I’m seeing Richard III at the Brooklyn Academy of Music tomorrow. Kevin Spacey plays the crippled, humpback King in a leg brace. Clever boy.
Being a man of modest education and having, at best, a tenuous grasp of Shakespeare, I began my preparatory work last week. If I don’t conduct my due diligence I’ll be lost by the end of Act I, Scene II. Many plot points hinge on events that occurred in previous plays.
I poured over my copy of Cliffs Notes, saw Spacey discuss the production on Charlie Rose, read every available page on Wikipedia and watched Pacino’s Looking for Richard. I find it all a bit hard to grasp, although I felt somewhat vindicated by the Pacino documentary. Early on, while trying to summarize the story, he loses his train of thought and says it’s no wonder people are put off by it.
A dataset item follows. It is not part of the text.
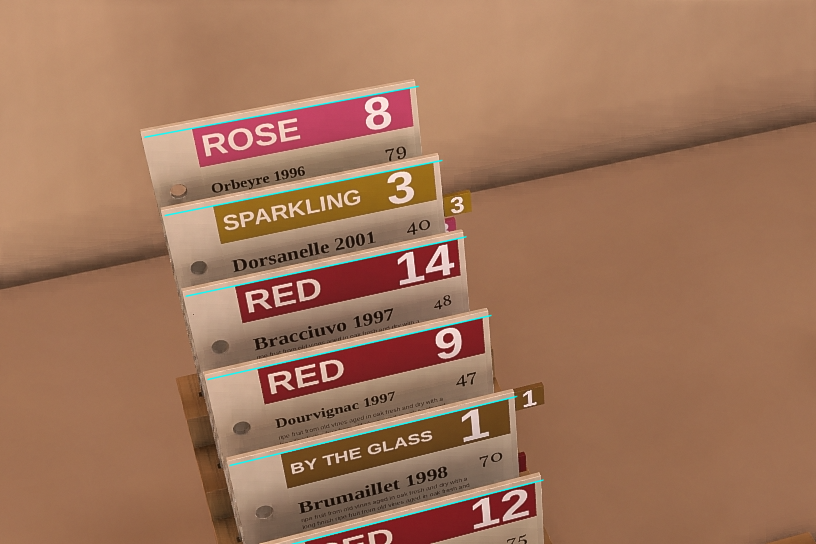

The cast of characters is a confusing jumble of same-names. There’s Richard of Gloucester, Richard, Duke of York, Richard Ratcliffe, Richmond, who becomes Henry VII and Richard Grey, son to the Queen. But which Queen? There’s Elizabeth, Queen to Edward IV and Elizabeth, Queen to Henry VI. And don’t forget Princess Elizabeth of York. In addition to Edward IV, there’s Edward, Earl of Warwick, Edward, Prince of Wales (who becomes Edward V) and Edmund, the Mayor of London. There’s Henry VI, Henry VII, Henry, the Duke of Buckingham and Henry, Sheriff of Wiltshire. There’s a Thomas who is a Cardinal, a Thomas who is an Archbishop, a Thomas who is Earl of Surrey, a Thomas who is Earl of Derby, a Thomas who is Marquis of Dorset and a Thomas who is a soldier.
Do you know what? Fuck it. I’ve changed my mind. I’m not going.